Pire encore, tout travail cessera. On n’y trouvera plus aucun artisan. Imaginez la vie dans les villes et les villages sans artisan, sans aucun travail! Quelle désolation de ne pas pouvoir travailler!
Pire encore, le bruit des meules broyant le grain et préparant la farine ne se fera plus entendre. On ne pourra plus préparer de nourriture. Même les besoins de base ne pourront plus être satisfaits.
Pire encore, aucune lumière de lampe ne brillera plus. Ce sera l’obscurité totale de la nuit. La noirceur totale est l’expression complète de la colère de Dieu qui s’abat sur les méchants et les idolâtres. Quels tourments pour ceux qui seront jetés dans les ténèbres du dehors, sans la moindre lueur à l’horizon.
Pire encore, on n’entendra plus la voix de l’époux et de l’épouse. Tout ce qui inspire l’amour, l’unité, la communion, la joie du foyer et de la vie conjugale, tout cela aura disparu. Quelle désolation!
Babylone sera maudite dans l’obscurité éternelle, elle sera privée de tout bonheur et deviendra une ville morte.
Pourquoi Dieu a-t-il frappé Babylone d’une telle désolation? Les versets 23 et 24 expliquent les raisons pour lesquelles les choses tourneront ainsi pour Babylone. Première raison: “Car tes marchands étaient les grands de la terre, toutes les nations ont été séduites par tes sortilèges’’. Ces marchands avaient une ambition: devenir grands, se glorifier en soi-même et dans ses accomplissements, être semblables à Dieu en puissance et en autorité. Ce n’est pas la possession de richesses en tant que telle qui est la raison du jugement de Babylone, mais plutôt son utilisation arrogante et trompeuse, l’idolâtrie de trouver sa sécurité dans les biens matériels. Deuxième raison: “Toute les nations ont été séduites par tes sortilèges”. Babylone la prostituée a influencé les nations et les a encouragées à adorer les idoles au moyen de la sorcellerie. Elle sera punie pour avoir incité les nations à l’idolâtrie.
Une troisième raison pour laquelle Babylone est jugée est que “on a trouvé chez toi le sang des prophètes et des saints et de tous ceux qui ont été égorgés sur la terre”. Babylone, la mère des prostituées, était aussi la mère des meurtriers des saints (voir 17:6; Jérémie 51:49; Matthieu 23:37).
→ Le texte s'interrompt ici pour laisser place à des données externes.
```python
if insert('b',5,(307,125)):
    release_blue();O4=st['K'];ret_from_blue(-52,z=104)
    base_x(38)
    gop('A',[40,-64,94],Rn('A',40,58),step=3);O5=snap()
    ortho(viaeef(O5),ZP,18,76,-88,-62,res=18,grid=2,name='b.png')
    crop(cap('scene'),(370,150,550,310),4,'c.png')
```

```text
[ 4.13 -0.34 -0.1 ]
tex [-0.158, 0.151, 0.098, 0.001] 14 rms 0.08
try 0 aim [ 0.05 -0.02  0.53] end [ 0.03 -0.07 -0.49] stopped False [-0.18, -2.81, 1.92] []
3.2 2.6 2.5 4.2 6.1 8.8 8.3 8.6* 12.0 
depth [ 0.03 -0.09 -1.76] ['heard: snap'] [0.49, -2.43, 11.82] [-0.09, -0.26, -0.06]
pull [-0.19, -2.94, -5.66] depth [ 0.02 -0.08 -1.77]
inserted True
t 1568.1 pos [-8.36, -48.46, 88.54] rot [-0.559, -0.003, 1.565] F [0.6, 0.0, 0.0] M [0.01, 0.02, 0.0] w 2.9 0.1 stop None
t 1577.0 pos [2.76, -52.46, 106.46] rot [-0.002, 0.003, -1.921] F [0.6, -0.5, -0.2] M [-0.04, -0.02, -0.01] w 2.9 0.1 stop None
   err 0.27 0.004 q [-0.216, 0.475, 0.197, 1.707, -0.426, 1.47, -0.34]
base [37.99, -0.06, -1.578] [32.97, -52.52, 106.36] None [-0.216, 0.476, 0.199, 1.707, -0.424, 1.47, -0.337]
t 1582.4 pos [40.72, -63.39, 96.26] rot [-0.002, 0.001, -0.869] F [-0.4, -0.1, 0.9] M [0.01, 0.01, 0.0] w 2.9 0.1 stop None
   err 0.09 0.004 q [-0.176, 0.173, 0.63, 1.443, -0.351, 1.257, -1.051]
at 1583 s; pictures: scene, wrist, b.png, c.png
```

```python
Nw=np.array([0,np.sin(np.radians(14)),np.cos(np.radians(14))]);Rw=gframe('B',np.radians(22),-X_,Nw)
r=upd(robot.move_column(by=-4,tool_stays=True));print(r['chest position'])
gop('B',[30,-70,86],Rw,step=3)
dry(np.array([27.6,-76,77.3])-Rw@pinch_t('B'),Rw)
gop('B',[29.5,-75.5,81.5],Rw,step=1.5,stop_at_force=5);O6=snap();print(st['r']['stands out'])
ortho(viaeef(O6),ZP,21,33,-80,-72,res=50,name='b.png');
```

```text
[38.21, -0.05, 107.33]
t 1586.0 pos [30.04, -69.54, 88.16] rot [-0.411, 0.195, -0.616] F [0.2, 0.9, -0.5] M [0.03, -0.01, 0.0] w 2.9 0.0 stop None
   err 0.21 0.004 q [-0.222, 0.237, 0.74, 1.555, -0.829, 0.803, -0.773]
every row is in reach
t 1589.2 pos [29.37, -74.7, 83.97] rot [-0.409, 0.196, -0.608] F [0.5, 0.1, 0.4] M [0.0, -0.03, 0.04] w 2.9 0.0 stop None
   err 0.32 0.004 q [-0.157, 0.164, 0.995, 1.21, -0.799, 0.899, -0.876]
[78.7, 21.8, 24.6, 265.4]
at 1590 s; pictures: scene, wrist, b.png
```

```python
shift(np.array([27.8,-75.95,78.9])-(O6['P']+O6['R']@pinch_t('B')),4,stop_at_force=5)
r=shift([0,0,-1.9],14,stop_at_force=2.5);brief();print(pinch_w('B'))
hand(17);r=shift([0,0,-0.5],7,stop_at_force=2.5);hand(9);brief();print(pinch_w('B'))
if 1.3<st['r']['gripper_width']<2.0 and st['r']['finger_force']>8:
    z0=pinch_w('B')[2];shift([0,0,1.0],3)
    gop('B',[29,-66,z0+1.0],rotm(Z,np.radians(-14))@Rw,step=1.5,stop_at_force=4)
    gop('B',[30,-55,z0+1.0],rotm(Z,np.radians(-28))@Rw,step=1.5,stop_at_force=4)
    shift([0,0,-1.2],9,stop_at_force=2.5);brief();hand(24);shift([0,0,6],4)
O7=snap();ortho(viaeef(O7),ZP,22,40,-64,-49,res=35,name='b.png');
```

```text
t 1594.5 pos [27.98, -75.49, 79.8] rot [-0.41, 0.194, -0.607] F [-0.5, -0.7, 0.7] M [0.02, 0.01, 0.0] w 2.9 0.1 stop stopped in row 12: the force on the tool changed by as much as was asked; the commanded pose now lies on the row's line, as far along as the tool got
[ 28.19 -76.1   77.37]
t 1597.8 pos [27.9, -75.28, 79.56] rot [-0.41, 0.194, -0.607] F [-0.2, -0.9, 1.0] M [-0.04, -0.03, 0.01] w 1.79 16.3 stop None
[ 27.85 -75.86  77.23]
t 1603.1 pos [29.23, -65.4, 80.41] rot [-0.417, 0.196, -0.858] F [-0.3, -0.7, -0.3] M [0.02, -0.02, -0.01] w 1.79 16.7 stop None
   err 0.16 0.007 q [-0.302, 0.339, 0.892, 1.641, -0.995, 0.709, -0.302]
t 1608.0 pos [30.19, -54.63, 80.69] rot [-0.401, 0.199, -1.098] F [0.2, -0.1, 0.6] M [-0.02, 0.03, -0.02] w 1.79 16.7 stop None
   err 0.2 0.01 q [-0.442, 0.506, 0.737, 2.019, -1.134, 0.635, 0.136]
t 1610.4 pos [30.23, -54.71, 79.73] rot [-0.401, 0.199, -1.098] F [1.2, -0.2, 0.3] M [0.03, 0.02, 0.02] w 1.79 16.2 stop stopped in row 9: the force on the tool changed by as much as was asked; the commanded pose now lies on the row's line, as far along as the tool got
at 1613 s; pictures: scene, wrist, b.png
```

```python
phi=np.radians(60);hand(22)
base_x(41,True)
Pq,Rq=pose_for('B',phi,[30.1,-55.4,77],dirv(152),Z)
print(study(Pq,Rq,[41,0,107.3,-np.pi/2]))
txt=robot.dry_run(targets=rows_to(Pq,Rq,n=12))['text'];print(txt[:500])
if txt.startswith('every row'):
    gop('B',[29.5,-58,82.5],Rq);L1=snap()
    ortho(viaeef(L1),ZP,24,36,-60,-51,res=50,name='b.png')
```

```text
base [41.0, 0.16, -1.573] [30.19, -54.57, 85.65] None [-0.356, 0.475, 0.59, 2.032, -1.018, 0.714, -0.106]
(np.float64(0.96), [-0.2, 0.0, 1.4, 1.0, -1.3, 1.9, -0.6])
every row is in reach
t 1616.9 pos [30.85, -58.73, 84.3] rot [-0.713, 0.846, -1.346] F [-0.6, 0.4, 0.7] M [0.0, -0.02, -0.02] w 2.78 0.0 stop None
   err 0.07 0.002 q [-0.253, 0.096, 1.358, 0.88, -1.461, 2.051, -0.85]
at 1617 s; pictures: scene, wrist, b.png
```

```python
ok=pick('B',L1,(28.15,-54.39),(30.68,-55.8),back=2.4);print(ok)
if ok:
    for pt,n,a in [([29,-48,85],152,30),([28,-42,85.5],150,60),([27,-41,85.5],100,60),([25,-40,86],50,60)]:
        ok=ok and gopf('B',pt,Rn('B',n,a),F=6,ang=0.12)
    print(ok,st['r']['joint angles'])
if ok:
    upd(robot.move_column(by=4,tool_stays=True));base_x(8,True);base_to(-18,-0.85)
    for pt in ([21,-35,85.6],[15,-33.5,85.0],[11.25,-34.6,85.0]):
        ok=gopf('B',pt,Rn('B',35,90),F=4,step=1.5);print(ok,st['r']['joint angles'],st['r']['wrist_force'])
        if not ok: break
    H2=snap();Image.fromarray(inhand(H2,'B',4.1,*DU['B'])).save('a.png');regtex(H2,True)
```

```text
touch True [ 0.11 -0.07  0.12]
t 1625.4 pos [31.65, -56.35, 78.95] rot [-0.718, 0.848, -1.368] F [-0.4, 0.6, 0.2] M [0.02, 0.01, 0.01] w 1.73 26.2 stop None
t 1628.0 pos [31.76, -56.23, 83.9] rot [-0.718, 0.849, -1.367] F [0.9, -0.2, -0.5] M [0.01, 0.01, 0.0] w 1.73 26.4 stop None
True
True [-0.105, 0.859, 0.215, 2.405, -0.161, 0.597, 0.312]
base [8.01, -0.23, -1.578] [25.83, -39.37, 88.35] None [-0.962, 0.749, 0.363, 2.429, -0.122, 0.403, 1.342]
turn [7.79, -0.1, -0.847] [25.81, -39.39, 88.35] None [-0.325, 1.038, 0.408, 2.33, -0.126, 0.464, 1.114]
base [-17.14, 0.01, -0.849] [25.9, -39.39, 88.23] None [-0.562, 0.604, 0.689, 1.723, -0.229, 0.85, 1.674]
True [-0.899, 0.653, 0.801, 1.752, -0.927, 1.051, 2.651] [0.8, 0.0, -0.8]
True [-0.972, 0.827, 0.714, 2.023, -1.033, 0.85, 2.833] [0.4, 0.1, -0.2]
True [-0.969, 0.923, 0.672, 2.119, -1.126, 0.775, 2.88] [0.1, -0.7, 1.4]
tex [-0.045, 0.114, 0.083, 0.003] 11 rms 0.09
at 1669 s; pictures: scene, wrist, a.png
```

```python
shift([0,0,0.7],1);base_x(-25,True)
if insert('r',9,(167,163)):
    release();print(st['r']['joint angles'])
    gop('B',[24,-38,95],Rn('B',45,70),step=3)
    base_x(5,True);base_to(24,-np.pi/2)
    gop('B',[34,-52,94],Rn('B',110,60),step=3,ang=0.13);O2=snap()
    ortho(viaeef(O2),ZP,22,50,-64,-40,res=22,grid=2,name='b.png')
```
Elle sera punie pour s’être attaquée au peuple bien-aimé de Dieu.
Ce monde arrogant, tourné vers le plaisir et le luxe, avec sa philosophie et sa culture anti-chrétienne, qui a abandonné Dieu, qui déteste les chrétiens et qui vit selon ses propres convoitises, périra totalement au jour du jugement dernier.
Babylone ou Babel signifie confusion. L’histoire de Babylone, l’orgueilleuse qui a voulu s’élever au-dessus de Dieu, a commencé dans la confusion et se terminera dans la destruction. Le système mondial du mal est voué à la destruction certaine. Réjouissons-nous, car Dieu viendra faire justice!